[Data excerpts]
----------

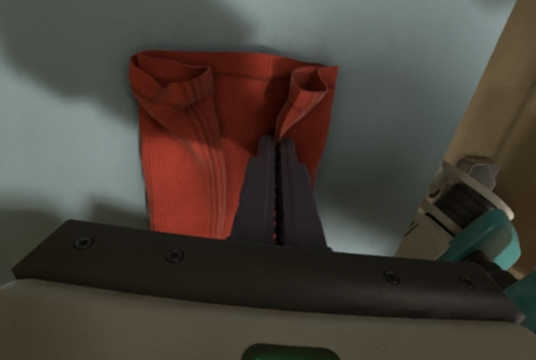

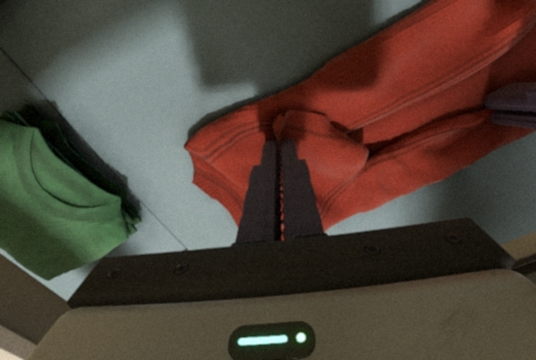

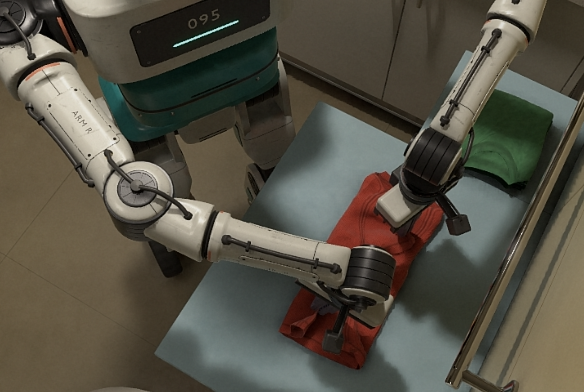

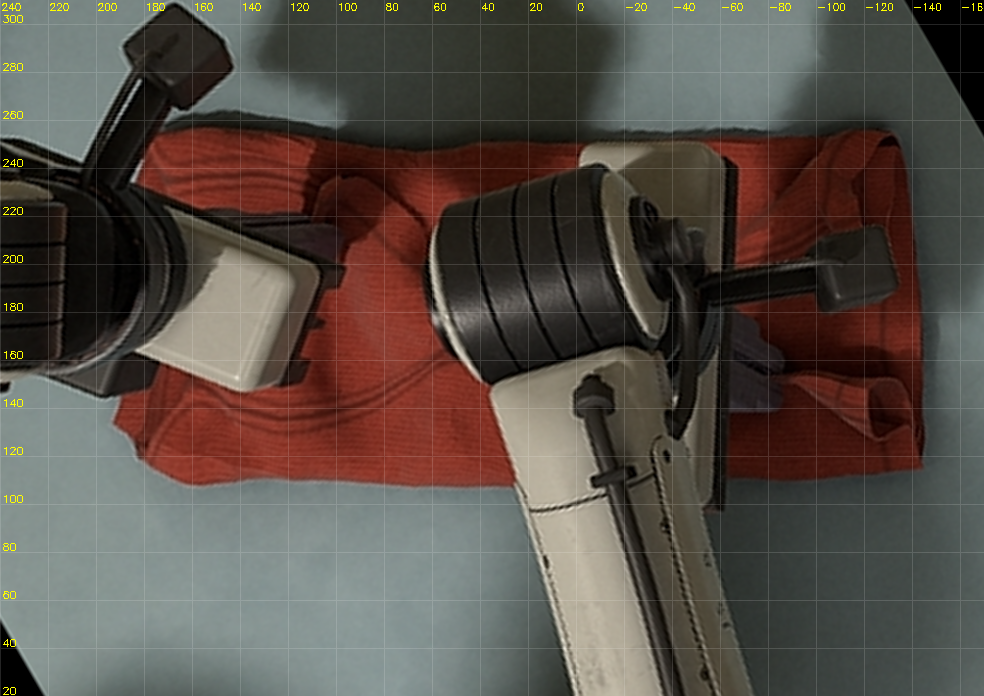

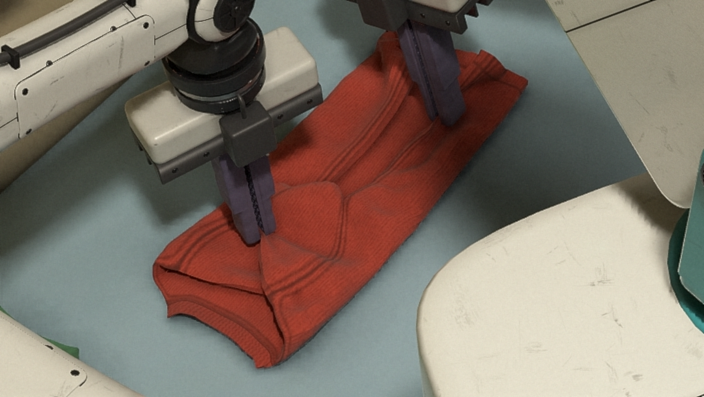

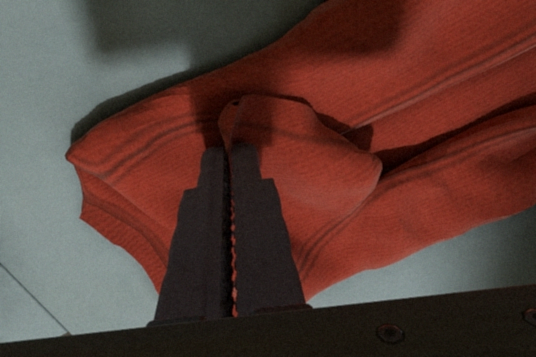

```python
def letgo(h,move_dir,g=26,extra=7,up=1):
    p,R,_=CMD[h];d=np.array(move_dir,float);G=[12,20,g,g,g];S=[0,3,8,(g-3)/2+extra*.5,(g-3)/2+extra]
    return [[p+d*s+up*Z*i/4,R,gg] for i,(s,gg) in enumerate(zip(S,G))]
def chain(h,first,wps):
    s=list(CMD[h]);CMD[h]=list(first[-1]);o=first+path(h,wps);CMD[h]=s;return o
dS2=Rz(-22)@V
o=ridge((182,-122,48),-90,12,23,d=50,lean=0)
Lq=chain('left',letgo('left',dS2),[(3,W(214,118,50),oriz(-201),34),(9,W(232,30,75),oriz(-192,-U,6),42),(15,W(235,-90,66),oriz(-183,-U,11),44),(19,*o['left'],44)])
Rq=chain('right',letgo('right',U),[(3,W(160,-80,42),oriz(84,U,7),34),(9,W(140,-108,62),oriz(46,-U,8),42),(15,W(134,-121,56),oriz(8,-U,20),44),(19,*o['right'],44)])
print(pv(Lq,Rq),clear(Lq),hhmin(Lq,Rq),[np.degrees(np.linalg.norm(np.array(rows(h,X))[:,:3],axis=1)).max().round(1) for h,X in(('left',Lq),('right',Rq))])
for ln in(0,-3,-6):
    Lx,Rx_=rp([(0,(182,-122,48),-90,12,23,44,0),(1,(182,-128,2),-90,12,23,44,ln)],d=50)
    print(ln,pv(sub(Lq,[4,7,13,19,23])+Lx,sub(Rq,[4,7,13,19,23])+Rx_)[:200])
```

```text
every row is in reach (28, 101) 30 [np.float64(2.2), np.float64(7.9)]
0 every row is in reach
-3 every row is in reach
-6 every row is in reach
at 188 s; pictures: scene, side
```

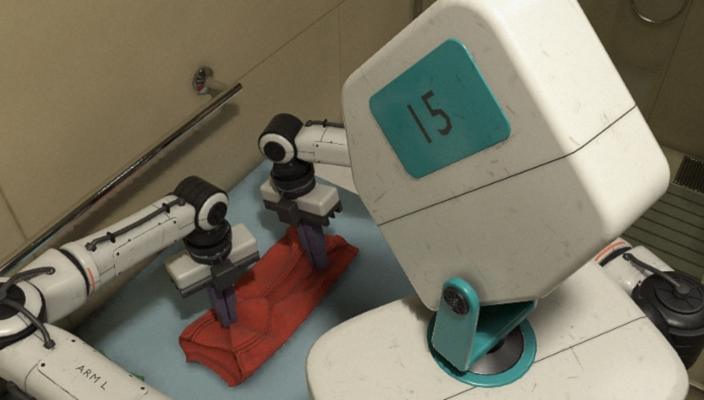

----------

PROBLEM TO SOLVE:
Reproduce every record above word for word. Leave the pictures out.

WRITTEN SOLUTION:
```python
def letgo(h,move_dir,g=26,extra=7,up=1):
    p,R,_=CMD[h];d=np.array(move_dir,float);G=[12,20,g,g,g];S=[0,3,8,(g-3)/2+extra*.5,(g-3)/2+extra]
    return [[p+d*s+up*Z*i/4,R,gg] for i,(s,gg) in enumerate(zip(S,G))]
def chain(h,first,wps):
    s=list(CMD[h]);CMD[h]=list(first[-1]);o=first+path(h,wps);CMD[h]=s;return o
dS2=Rz(-22)@V
o=ridge((182,-122,48),-90,12,23,d=50,lean=0)
Lq=chain('left',letgo('left',dS2),[(3,W(214,118,50),oriz(-201),34),(9,W(232,30,75),oriz(-192,-U,6),42),(15,W(235,-90,66),oriz(-183,-U,11),44),(19,*o['left'],44)])
Rq=chain('right',letgo('right',U),[(3,W(160,-80,42),oriz(84,U,7),34),(9,W(140,-108,62),oriz(46,-U,8),42),(15,W(134,-121,56),oriz(8,-U,20),44),(19,*o['right'],44)])
print(pv(Lq,Rq),clear(Lq),hhmin(Lq,Rq),[np.degrees(np.linalg.norm(np.array(rows(h,X))[:,:3],axis=1)).max().round(1) for h,X in(('left',Lq),('right',Rq))])
for ln in(0,-3,-6):
    Lx,Rx_=rp([(0,(182,-122,48),-90,12,23,44,0),(1,(182,-128,2),-90,12,23,44,ln)],d=50)
    print(ln,pv(sub(Lq,[4,7,13,19,23])+Lx,sub(Rq,[4,7,13,19,23])+Rx_)[:200])
```

```text
every row is in reach (28, 101) 30 [np.float64(2.2), np.float64(7.9)]
0 every row is in reach
-3 every row is in reach
-6 every row is in reach
at 188 s; pictures: scene, side
```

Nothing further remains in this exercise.